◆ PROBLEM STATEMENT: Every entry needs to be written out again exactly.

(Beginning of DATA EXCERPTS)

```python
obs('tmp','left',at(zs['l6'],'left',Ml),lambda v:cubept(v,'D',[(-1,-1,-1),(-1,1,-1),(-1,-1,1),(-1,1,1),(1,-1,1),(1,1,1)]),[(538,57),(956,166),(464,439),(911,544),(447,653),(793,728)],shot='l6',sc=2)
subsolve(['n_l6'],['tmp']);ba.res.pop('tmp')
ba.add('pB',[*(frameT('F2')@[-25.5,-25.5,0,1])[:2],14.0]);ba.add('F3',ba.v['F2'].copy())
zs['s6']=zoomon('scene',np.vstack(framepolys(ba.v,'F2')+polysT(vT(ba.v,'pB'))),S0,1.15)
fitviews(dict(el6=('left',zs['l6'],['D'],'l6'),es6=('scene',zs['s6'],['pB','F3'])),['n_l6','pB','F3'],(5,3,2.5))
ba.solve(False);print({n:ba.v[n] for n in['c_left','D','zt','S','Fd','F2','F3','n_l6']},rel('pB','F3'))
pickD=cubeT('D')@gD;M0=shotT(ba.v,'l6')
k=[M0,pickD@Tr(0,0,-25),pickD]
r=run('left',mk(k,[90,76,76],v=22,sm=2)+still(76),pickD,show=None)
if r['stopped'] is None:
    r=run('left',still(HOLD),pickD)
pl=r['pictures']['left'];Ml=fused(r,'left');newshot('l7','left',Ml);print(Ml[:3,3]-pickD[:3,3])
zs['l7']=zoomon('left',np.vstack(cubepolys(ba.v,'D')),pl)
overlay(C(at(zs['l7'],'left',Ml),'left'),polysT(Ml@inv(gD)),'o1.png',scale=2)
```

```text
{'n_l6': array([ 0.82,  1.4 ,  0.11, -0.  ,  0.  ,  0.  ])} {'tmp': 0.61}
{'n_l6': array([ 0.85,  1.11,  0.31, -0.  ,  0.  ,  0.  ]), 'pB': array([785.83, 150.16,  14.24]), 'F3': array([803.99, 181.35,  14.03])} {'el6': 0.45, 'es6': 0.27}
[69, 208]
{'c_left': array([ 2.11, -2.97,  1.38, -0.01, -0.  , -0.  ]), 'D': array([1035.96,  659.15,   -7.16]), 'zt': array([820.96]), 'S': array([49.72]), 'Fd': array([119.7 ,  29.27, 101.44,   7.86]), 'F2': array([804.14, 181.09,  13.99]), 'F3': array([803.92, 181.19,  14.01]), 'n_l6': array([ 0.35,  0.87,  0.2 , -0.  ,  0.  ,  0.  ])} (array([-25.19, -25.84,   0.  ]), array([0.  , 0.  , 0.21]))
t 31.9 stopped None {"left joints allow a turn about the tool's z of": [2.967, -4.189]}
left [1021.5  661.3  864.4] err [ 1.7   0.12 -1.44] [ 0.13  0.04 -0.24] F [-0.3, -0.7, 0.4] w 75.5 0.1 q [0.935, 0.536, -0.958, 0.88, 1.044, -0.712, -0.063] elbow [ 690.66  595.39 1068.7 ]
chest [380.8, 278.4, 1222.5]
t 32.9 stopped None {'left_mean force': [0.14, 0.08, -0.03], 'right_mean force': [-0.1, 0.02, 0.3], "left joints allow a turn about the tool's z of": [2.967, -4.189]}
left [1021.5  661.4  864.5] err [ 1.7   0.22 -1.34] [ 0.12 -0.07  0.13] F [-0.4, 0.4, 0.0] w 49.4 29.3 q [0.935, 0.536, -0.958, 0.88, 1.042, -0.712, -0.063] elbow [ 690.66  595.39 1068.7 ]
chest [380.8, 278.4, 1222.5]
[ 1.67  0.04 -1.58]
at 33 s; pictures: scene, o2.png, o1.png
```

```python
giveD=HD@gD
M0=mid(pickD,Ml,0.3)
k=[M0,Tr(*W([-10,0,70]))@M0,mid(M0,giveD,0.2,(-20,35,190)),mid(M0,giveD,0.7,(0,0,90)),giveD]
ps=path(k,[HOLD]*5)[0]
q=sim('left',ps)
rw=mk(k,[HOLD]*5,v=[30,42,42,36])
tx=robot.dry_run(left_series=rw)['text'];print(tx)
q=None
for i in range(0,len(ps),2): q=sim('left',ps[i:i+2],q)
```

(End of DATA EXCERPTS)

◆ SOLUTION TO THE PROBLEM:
```python
obs('tmp','left',at(zs['l6'],'left',Ml),lambda v:cubept(v,'D',[(-1,-1,-1),(-1,1,-1),(-1,-1,1),(-1,1,1),(1,-1,1),(1,1,1)]),[(538,57),(956,166),(464,439),(911,544),(447,653),(793,728)],shot='l6',sc=2)
subsolve(['n_l6'],['tmp']);ba.res.pop('tmp')
ba.add('pB',[*(frameT('F2')@[-25.5,-25.5,0,1])[:2],14.0]);ba.add('F3',ba.v['F2'].copy())
zs['s6']=zoomon('scene',np.vstack(framepolys(ba.v,'F2')+polysT(vT(ba.v,'pB'))),S0,1.15)
fitviews(dict(el6=('left',zs['l6'],['D'],'l6'),es6=('scene',zs['s6'],['pB','F3'])),['n_l6','pB','F3'],(5,3,2.5))
ba.solve(False);print({n:ba.v[n] for n in['c_left','D','zt','S','Fd','F2','F3','n_l6']},rel('pB','F3'))
pickD=cubeT('D')@gD;M0=shotT(ba.v,'l6')
k=[M0,pickD@Tr(0,0,-25),pickD]
r=run('left',mk(k,[90,76,76],v=22,sm=2)+still(76),pickD,show=None)
if r['stopped'] is None:
    r=run('left',still(HOLD),pickD)
pl=r['pictures']['left'];Ml=fused(r,'left');newshot('l7','left',Ml);print(Ml[:3,3]-pickD[:3,3])
zs['l7']=zoomon('left',np.vstack(cubepolys(ba.v,'D')),pl)
overlay(C(at(zs['l7'],'left',Ml),'left'),polysT(Ml@inv(gD)),'o1.png',scale=2)
```

```text
{'n_l6': array([ 0.82,  1.4 ,  0.11, -0.  ,  0.  ,  0.  ])} {'tmp': 0.61}
{'n_l6': array([ 0.85,  1.11,  0.31, -0.  ,  0.  ,  0.  ]), 'pB': array([785.83, 150.16,  14.24]), 'F3': array([803.99, 181.35,  14.03])} {'el6': 0.45, 'es6': 0.27}
[69, 208]
{'c_left': array([ 2.11, -2.97,  1.38, -0.01, -0.  , -0.  ]), 'D': array([1035.96,  659.15,   -7.16]), 'zt': array([820.96]), 'S': array([49.72]), 'Fd': array([119.7 ,  29.27, 101.44,   7.86]), 'F2': array([804.14, 181.09,  13.99]), 'F3': array([803.92, 181.19,  14.01]), 'n_l6': array([ 0.35,  0.87,  0.2 , -0.  ,  0.  ,  0.  ])} (array([-25.19, -25.84,   0.  ]), array([0.  , 0.  , 0.21]))
t 31.9 stopped None {"left joints allow a turn about the tool's z of": [2.967, -4.189]}
left [1021.5  661.3  864.4] err [ 1.7   0.12 -1.44] [ 0.13  0.04 -0.24] F [-0.3, -0.7, 0.4] w 75.5 0.1 q [0.935, 0.536, -0.958, 0.88, 1.044, -0.712, -0.063] elbow [ 690.66  595.39 1068.7 ]
chest [380.8, 278.4, 1222.5]
t 32.9 stopped None {'left_mean force': [0.14, 0.08, -0.03], 'right_mean force': [-0.1, 0.02, 0.3], "left joints allow a turn about the tool's z of": [2.967, -4.189]}
left [1021.5  661.4  864.5] err [ 1.7   0.22 -1.34] [ 0.12 -0.07  0.13] F [-0.4, 0.4, 0.0] w 49.4 29.3 q [0.935, 0.536, -0.958, 0.88, 1.042, -0.712, -0.063] elbow [ 690.66  595.39 1068.7 ]
chest [380.8, 278.4, 1222.5]
[ 1.67  0.04 -1.58]
at 33 s; pictures: scene, o2.png, o1.png
```

```python
giveD=HD@gD
M0=mid(pickD,Ml,0.3)
k=[M0,Tr(*W([-10,0,70]))@M0,mid(M0,giveD,0.2,(-20,35,190)),mid(M0,giveD,0.7,(0,0,90)),giveD]
ps=path(k,[HOLD]*5)[0]
q=sim('left',ps)
rw=mk(k,[HOLD]*5,v=[30,42,42,36])
tx=robot.dry_run(left_series=rw)['text'];print(tx)
q=None
for i in range(0,len(ps),2): q=sim('left',ps[i:i+2],q)
```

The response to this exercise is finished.